Configuration Key Metrics Description
Semantic Labels + Entity Questions High Accuracy (~80%+) Models excel at text recognition
Semantic Labels + Relationship Questions Medium Accuracy (~60-70%) Partially relies on background knowledge
Non-semantic Labels + Relationship Questions Low Accuracy (~20-35%) Reveals that true diagram understanding is extremely weak
Synthetic Diagrams vs. Real Diagrams Synthetic diagrams are slightly lower Real diagrams offer more leverageable background knowledge
Simple Relations vs.

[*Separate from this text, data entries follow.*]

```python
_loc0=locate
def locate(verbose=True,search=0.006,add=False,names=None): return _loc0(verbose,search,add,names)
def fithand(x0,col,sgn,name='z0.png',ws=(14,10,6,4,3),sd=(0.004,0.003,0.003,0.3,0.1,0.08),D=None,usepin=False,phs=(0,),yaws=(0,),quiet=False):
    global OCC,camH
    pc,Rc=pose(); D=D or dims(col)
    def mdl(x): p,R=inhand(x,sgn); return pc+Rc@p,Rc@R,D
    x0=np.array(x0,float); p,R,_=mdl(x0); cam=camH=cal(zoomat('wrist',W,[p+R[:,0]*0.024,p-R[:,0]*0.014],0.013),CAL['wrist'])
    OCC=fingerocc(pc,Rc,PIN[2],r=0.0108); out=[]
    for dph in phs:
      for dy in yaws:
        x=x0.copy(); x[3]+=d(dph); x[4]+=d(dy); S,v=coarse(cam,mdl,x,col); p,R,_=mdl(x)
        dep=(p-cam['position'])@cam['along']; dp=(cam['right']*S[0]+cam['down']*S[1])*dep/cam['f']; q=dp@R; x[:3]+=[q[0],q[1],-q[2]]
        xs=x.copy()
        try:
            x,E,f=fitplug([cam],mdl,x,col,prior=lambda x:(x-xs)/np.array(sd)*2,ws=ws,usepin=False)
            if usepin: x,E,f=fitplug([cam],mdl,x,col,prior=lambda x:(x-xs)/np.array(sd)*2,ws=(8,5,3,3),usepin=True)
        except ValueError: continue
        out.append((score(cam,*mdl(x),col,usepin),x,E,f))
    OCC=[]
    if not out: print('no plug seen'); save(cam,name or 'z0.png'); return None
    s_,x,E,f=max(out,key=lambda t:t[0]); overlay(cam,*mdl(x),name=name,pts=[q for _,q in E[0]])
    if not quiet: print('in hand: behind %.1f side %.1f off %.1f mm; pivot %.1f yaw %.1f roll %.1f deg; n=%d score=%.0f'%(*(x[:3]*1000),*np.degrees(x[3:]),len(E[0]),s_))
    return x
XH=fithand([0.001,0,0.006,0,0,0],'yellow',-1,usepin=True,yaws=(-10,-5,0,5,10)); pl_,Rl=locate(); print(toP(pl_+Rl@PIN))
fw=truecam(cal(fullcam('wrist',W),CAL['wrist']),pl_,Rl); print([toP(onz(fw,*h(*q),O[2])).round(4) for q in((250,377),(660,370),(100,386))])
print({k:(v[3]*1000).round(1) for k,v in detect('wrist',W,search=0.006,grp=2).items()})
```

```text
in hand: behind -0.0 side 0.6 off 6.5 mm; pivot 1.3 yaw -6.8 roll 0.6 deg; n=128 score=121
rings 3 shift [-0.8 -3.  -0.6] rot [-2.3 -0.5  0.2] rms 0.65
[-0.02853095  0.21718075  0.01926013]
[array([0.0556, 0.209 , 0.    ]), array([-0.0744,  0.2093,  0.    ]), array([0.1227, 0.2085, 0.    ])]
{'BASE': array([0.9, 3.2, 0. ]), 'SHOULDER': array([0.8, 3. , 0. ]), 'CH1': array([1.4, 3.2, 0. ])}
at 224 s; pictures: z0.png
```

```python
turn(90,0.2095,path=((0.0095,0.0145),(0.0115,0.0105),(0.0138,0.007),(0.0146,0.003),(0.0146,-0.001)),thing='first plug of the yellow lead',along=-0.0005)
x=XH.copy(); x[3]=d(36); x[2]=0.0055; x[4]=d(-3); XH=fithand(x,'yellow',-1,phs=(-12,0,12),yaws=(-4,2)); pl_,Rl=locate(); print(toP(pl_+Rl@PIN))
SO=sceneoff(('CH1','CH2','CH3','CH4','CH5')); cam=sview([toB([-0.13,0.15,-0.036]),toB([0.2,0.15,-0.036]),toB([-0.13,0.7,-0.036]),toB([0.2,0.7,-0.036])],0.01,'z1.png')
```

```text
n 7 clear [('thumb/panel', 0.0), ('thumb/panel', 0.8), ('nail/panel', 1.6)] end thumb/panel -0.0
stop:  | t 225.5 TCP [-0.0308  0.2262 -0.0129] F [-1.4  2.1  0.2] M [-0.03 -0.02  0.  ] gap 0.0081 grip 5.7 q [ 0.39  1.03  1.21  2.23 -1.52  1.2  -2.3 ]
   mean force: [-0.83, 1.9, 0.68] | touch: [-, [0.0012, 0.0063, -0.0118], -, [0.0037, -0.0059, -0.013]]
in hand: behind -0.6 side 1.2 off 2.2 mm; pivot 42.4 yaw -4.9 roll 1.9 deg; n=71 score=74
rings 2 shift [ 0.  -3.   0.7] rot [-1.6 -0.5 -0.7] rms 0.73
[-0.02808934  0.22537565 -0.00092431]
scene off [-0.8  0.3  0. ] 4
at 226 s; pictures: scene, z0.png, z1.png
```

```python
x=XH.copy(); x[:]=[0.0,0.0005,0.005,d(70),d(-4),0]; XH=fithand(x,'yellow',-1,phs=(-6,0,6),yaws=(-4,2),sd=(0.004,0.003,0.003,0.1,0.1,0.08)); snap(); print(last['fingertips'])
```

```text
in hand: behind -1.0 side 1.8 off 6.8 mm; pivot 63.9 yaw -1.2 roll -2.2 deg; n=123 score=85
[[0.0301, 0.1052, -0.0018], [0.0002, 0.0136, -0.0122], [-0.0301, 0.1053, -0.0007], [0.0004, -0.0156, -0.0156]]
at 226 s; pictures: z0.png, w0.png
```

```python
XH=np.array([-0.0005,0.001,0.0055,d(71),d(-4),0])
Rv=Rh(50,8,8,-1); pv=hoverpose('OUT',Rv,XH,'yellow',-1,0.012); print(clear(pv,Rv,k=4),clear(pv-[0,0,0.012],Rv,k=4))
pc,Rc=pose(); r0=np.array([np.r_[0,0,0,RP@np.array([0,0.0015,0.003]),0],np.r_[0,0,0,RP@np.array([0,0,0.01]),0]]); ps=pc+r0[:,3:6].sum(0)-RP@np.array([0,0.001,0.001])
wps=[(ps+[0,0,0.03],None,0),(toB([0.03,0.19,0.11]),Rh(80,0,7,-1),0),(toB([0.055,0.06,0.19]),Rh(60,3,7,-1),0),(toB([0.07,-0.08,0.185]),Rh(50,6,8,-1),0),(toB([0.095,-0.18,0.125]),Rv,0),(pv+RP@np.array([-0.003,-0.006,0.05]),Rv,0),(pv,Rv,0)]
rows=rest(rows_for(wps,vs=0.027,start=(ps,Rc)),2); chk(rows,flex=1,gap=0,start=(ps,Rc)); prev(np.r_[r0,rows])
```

Complex Relations High on simple, low on complex Multi-step reasoning capability is even poorer

Key Findings

  1. Huge Gap Between Entity Recognition and Relationship Reasoning: Models can reasonably identify entities in diagrams (thanks to powerful OCR and object recognition capabilities), but their understanding of spatial/logical relationships between entities is extremely weak.
  2. Background Knowledge Dominates Relational Reasoning: When semantic labels are removed, relationship reasoning accuracy plunges by 30-40 percentage points, confirming that the models rely heavily on world knowledge rather than visual cues.
  3. Model Scale Cannot Compensate for Deficiencies: Even the strongest model, GPT-4V, achieves only ~35% in relationship reasoning under non-semantic conditions, indicating this is not a simple model capacity issue.

Highlights & Insights

  • Unveiling a critical "illusion": The seemingly robust diagram understanding capability is actually a "shortcut" of background knowledge, sounding an alarm for downstream applications (such as scientific literature understanding and automated report generation) that rely on LVLMs for diagram analysis.
  • Simple and effective experimental design: Clear disentanglement of the two capabilities is achieved at minimal cost through a controlled setup of synthetic diagrams with semantic vs. non-semantic labels.
  • Contribution to evaluation methodologies: Reminding the research community to control confounding variables (background knowledge) when evaluating diagram understanding; otherwise, benchmark scores may overestimate model capabilities.

Limitations & Future Work

  • The evaluation scope could be further extended to wider ranges of visual language (e.g., maps, musical notation, circuit diagrams, etc.).
  • The concrete mechanism of the background knowledge shortcut is not analyzed in depth — i.e., which internal layers / attention heads of the model utilize background knowledge.
  • No improvement solutions are proposed to enhance the "true" diagram understanding capabilities of the models.
  • Synthetic diagrams might be oversimplified, leaving a gap with real-world complex diagrams.
  • Echoes research on "hallucinations": model outputs appear correct but are not based on the correct reasoning process.
  • Inspires future evaluation designs to include "debiased / de-confounded" conditions to avoid illusions of high scores.
  • For tasks requiring true structured understanding (e.g., scientific diagram analysis), more specialized architectural designs may be necessary.

Rating

  • Novelty: ⭐⭐⭐⭐ First to systematically reveal the "illusion" nature of LVLM diagram understanding, with clever experimental design.
  • Experimental Thoroughness: ⭐⭐⭐⭐ Multiple models, various diagram types, with controlled experiments, offering comprehensive quantitative analysis.
  • Writing Quality: ⭐⭐⭐⭐ Clear argumentative logic and powerful conclusions.
  • Value: ⭐⭐⭐⭐ Plays an important corrective role in community cognition, providing a significant warning.